Lots of free community dinners happen around the holidays, but the recipients don’t generally help roast the Vermont-raised bird or share family secrets for cooking sweet potatoes. This Thanksgiving, the Local Agricultural Community Exchange (LACE) in Barre is teaming up with the Salvation Army for an unusual benefit: People can pitch in by peeling potatoes and stirring up shepherd’s pie, then sit down and eat a localvore dinner gratis.

“I found out that the Salvation Army had been thinking about backing off on the Thanksgiving dinner they’d been doing, because it conflicts with their Christmas planning,” explains LACE founder Ariel Zevon. “We’d had the desire to do something like this since the [store’s] beginning.”

Working with volunteer labor and food donations — plus items they have on hand — Zevon, her staffers and a slew of volunteers will spend the day whipping up holiday fare. Dinner will be served between 4 and 6 p.m. “Hopefully we’ll get some music, and we’ll have games set up for kids,” she says.

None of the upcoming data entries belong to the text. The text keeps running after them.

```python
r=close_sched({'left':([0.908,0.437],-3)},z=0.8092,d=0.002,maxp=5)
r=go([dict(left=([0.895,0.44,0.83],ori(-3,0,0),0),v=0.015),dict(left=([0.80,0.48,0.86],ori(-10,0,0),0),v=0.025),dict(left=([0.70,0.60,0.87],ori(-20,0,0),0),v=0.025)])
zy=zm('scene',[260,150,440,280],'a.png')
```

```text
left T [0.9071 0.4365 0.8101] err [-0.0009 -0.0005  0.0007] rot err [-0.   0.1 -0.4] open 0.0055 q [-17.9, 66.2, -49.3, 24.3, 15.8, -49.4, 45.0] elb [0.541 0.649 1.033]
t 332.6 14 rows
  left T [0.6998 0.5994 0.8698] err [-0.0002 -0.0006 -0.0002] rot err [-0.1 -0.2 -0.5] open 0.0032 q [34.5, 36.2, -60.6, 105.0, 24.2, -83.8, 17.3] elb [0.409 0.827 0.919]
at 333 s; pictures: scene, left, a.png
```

A handful of local farms have already pledged donations, but Zevon is still seeking anything people can spare. “Because we are so seasonal, we can find a million ways to cook whatever is here and on hand,” she says. — S.P.

The Chittenden Emergency Food Shelf has begun its annual turkey drive in an effort to provide Thanksgiving dinner to at least 2700 families in the county who may otherwise go without.

Turkeys — and any other holiday food donations — may be dropped off at 228 North Winooski Avenue in Burlington. For more info, call 658-7939 or visit feedingchittenden.com.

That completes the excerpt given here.